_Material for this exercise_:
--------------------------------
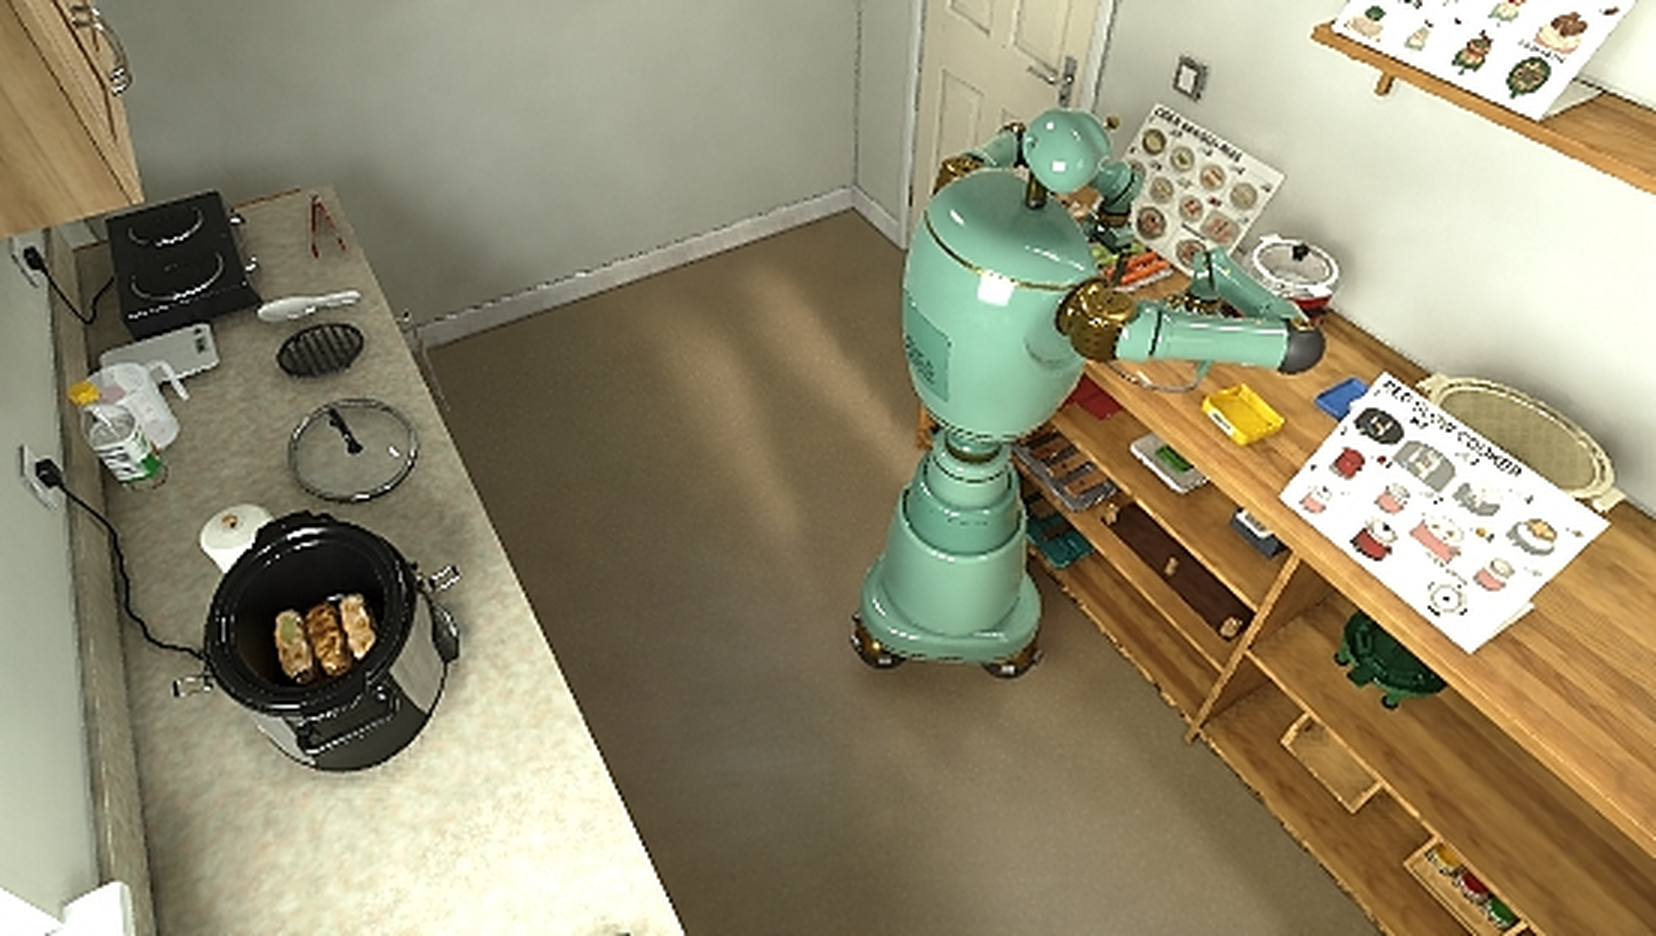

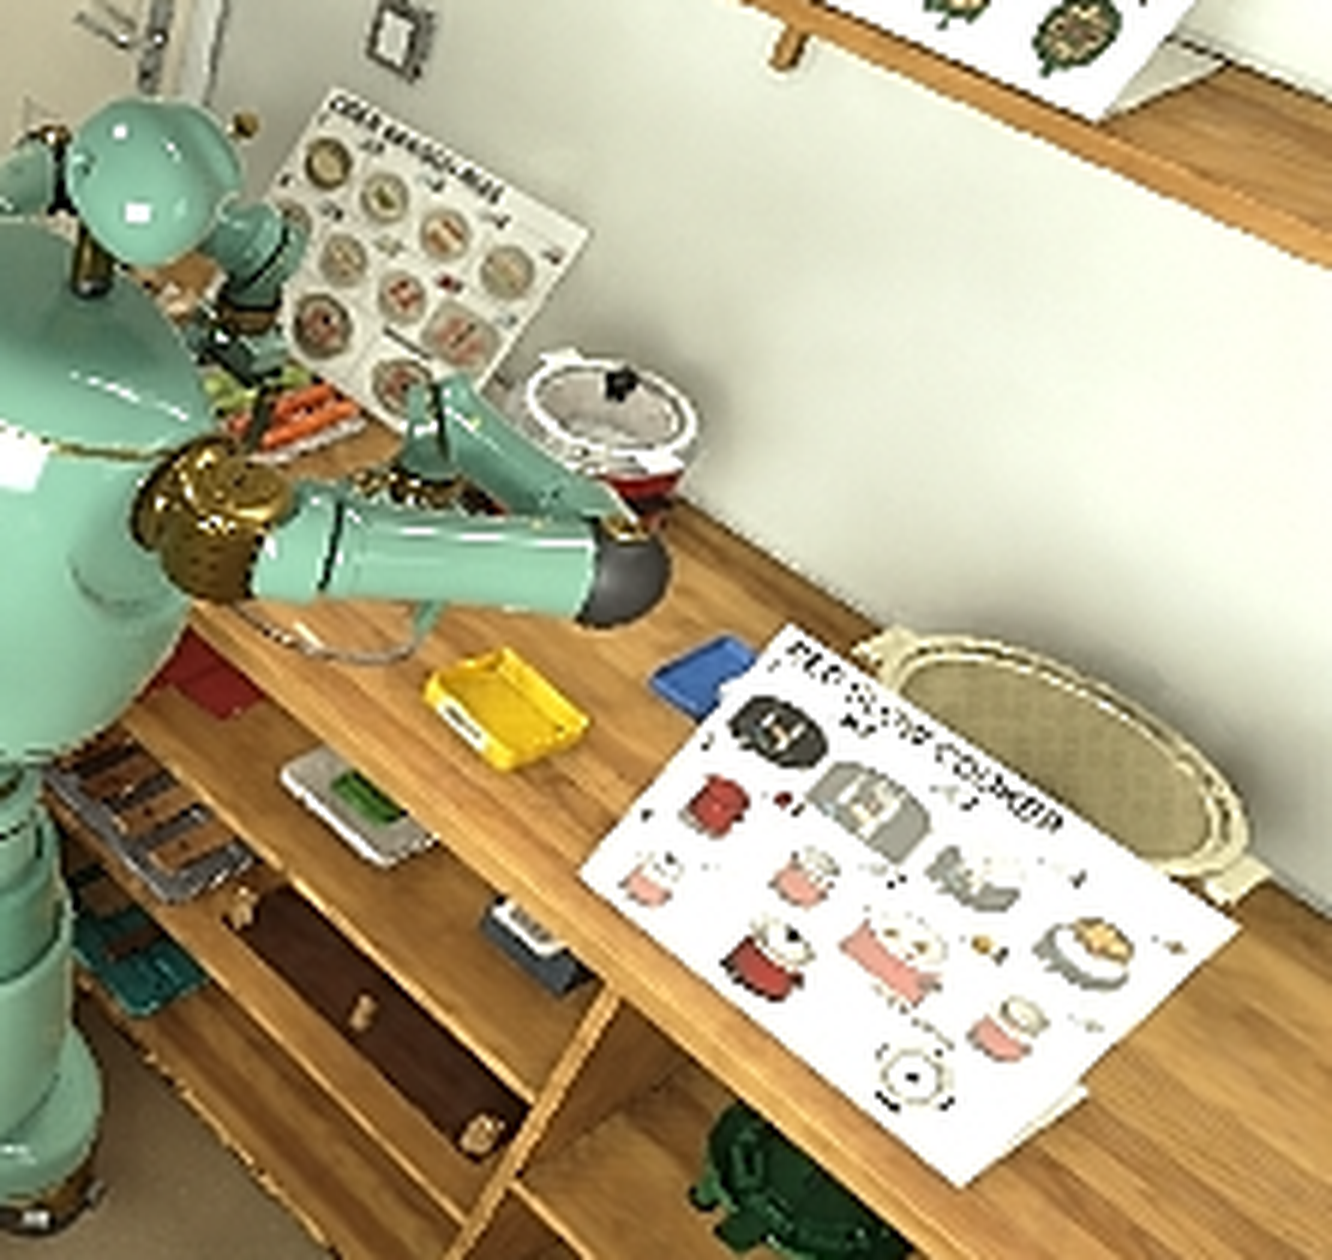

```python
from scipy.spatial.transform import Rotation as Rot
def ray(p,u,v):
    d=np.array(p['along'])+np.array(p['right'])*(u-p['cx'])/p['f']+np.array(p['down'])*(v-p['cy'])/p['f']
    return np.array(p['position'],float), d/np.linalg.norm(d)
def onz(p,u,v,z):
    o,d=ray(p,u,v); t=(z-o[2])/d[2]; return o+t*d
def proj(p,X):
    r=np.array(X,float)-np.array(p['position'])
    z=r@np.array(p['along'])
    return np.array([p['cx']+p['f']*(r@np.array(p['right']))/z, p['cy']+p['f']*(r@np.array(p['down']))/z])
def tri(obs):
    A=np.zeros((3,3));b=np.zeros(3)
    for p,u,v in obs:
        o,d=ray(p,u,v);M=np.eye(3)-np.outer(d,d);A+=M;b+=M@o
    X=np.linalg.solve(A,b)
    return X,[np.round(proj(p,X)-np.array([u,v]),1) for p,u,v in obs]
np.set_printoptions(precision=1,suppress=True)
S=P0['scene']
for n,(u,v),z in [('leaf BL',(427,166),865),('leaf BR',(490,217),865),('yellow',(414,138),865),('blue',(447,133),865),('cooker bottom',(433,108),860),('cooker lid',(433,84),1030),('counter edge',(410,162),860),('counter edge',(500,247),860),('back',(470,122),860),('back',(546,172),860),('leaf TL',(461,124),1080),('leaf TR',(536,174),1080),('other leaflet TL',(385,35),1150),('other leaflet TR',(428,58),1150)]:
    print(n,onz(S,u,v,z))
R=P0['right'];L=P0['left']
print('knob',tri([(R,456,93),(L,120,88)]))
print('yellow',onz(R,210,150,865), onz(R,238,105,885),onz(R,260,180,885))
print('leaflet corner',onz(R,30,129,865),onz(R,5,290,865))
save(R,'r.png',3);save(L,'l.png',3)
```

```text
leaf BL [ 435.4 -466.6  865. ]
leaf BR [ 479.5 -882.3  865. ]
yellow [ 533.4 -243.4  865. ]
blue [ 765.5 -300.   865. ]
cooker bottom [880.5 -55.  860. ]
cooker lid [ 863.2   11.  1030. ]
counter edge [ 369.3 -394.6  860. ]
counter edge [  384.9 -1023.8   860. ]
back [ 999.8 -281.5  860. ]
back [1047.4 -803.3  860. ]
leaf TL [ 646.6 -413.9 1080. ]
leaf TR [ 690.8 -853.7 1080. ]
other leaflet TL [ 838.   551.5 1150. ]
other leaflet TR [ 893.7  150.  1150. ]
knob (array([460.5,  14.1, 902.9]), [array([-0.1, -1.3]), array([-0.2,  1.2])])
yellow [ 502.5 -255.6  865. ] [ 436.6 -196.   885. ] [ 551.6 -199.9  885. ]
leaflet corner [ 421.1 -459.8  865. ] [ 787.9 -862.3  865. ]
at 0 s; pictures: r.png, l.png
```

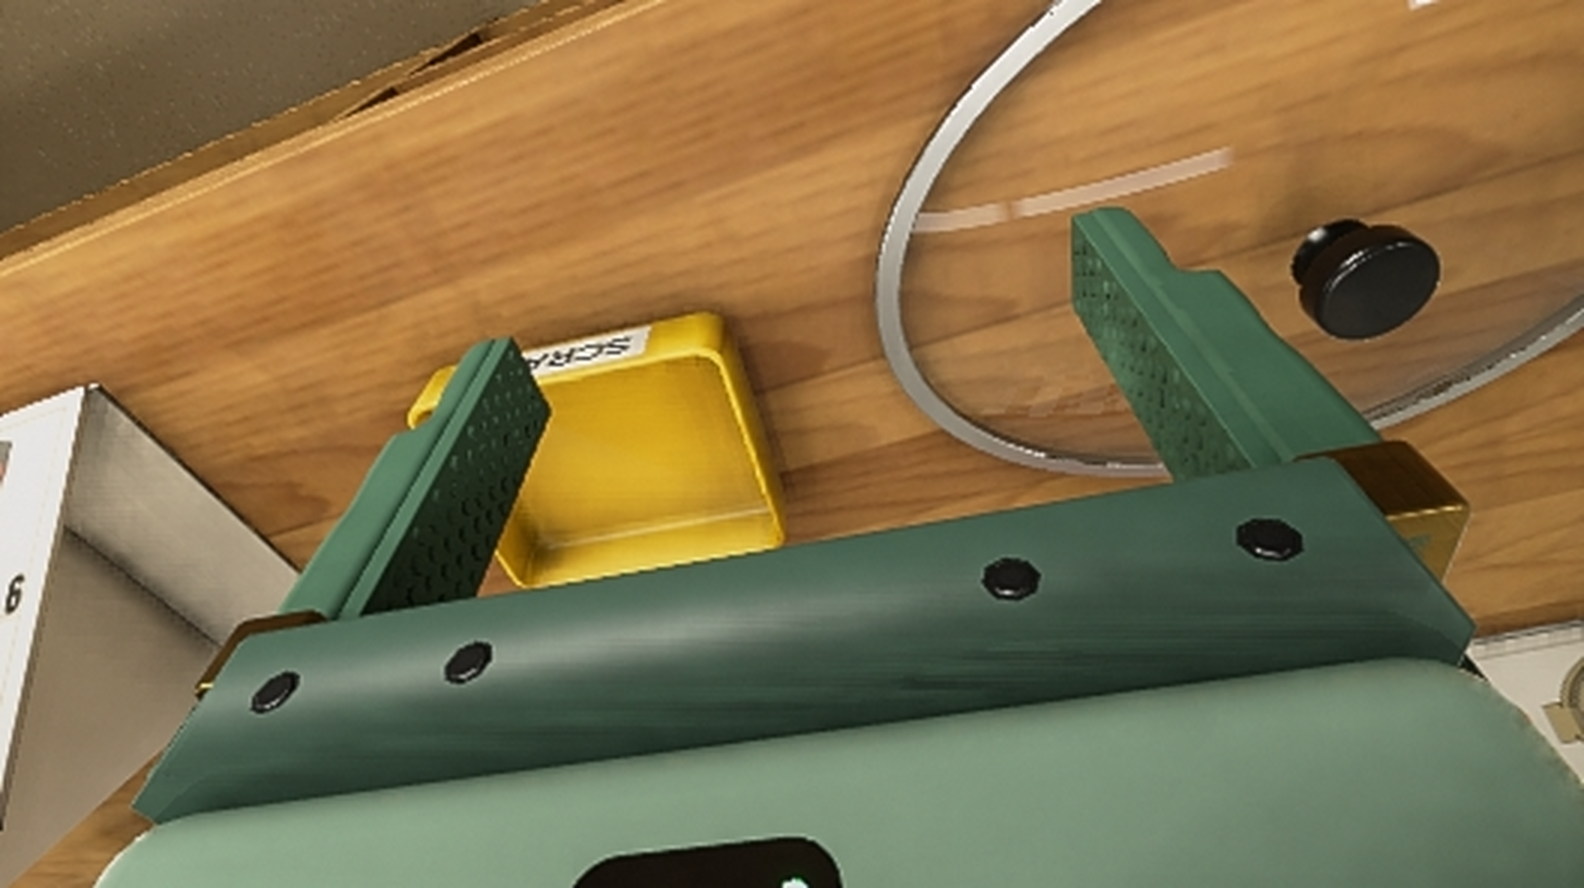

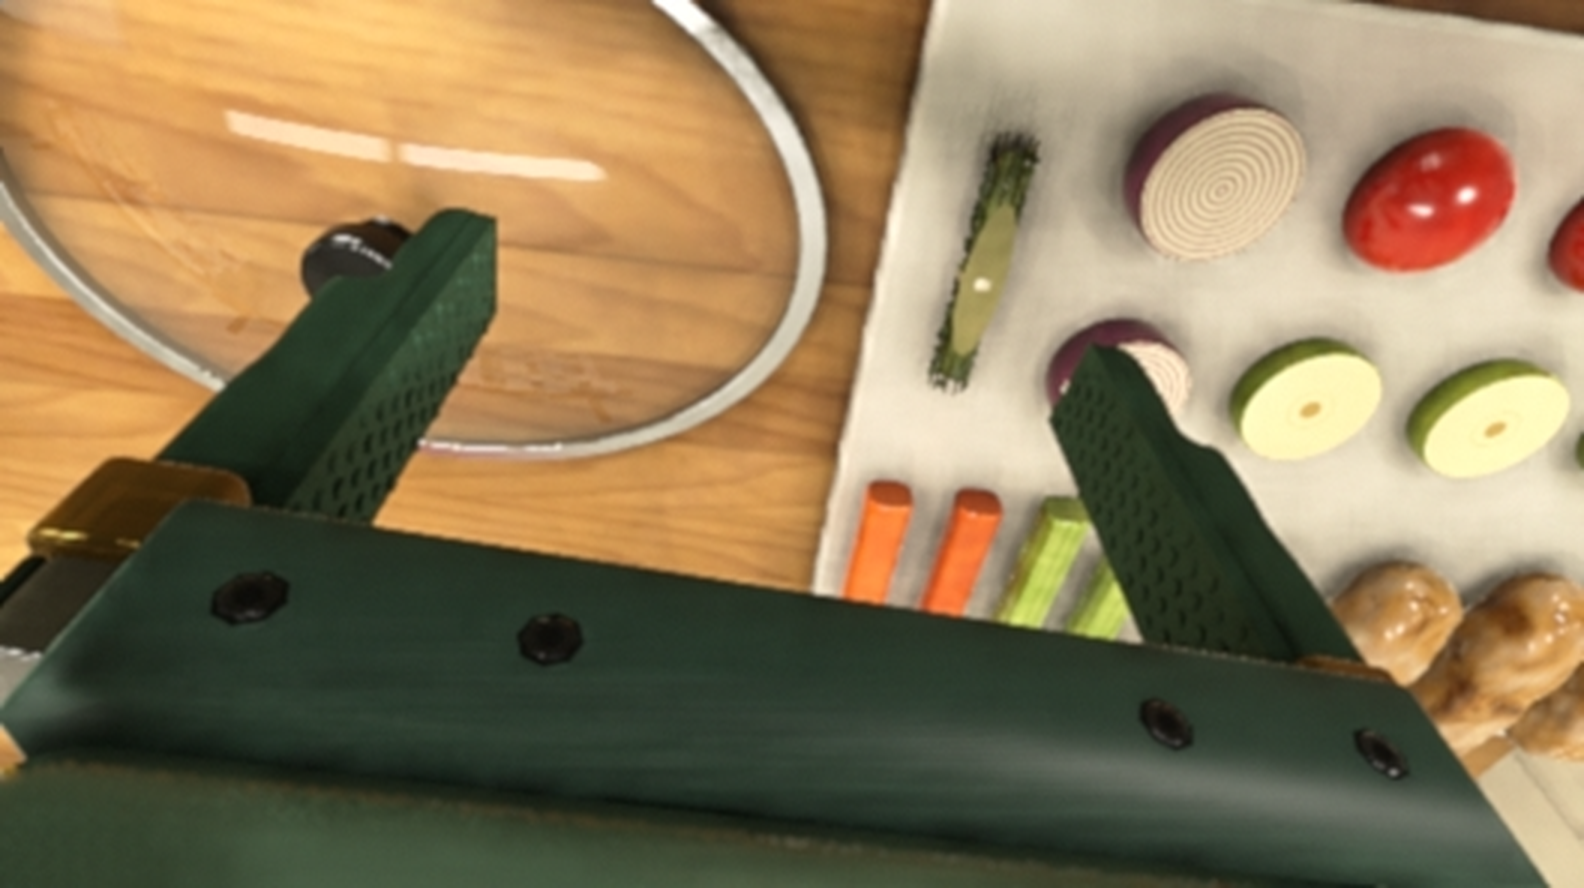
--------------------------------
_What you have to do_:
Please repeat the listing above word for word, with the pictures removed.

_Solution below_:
```python
from scipy.spatial.transform import Rotation as Rot
def ray(p,u,v):
    d=np.array(p['along'])+np.array(p['right'])*(u-p['cx'])/p['f']+np.array(p['down'])*(v-p['cy'])/p['f']
    return np.array(p['position'],float), d/np.linalg.norm(d)
def onz(p,u,v,z):
    o,d=ray(p,u,v); t=(z-o[2])/d[2]; return o+t*d
def proj(p,X):
    r=np.array(X,float)-np.array(p['position'])
    z=r@np.array(p['along'])
    return np.array([p['cx']+p['f']*(r@np.array(p['right']))/z, p['cy']+p['f']*(r@np.array(p['down']))/z])
def tri(obs):
    A=np.zeros((3,3));b=np.zeros(3)
    for p,u,v in obs:
        o,d=ray(p,u,v);M=np.eye(3)-np.outer(d,d);A+=M;b+=M@o
    X=np.linalg.solve(A,b)
    return X,[np.round(proj(p,X)-np.array([u,v]),1) for p,u,v in obs]
np.set_printoptions(precision=1,suppress=True)
S=P0['scene']
for n,(u,v),z in [('leaf BL',(427,166),865),('leaf BR',(490,217),865),('yellow',(414,138),865),('blue',(447,133),865),('cooker bottom',(433,108),860),('cooker lid',(433,84),1030),('counter edge',(410,162),860),('counter edge',(500,247),860),('back',(470,122),860),('back',(546,172),860),('leaf TL',(461,124),1080),('leaf TR',(536,174),1080),('other leaflet TL',(385,35),1150),('other leaflet TR',(428,58),1150)]:
    print(n,onz(S,u,v,z))
R=P0['right'];L=P0['left']
print('knob',tri([(R,456,93),(L,120,88)]))
print('yellow',onz(R,210,150,865), onz(R,238,105,885),onz(R,260,180,885))
print('leaflet corner',onz(R,30,129,865),onz(R,5,290,865))
save(R,'r.png',3);save(L,'l.png',3)
```

```text
leaf BL [ 435.4 -466.6  865. ]
leaf BR [ 479.5 -882.3  865. ]
yellow [ 533.4 -243.4  865. ]
blue [ 765.5 -300.   865. ]
cooker bottom [880.5 -55.  860. ]
cooker lid [ 863.2   11.  1030. ]
counter edge [ 369.3 -394.6  860. ]
counter edge [  384.9 -1023.8   860. ]
back [ 999.8 -281.5  860. ]
back [1047.4 -803.3  860. ]
leaf TL [ 646.6 -413.9 1080. ]
leaf TR [ 690.8 -853.7 1080. ]
other leaflet TL [ 838.   551.5 1150. ]
other leaflet TR [ 893.7  150.  1150. ]
knob (array([460.5,  14.1, 902.9]), [array([-0.1, -1.3]), array([-0.2,  1.2])])
yellow [ 502.5 -255.6  865. ] [ 436.6 -196.   885. ] [ 551.6 -199.9  885. ]
leaflet corner [ 421.1 -459.8  865. ] [ 787.9 -862.3  865. ]
at 0 s; pictures: r.png, l.png
```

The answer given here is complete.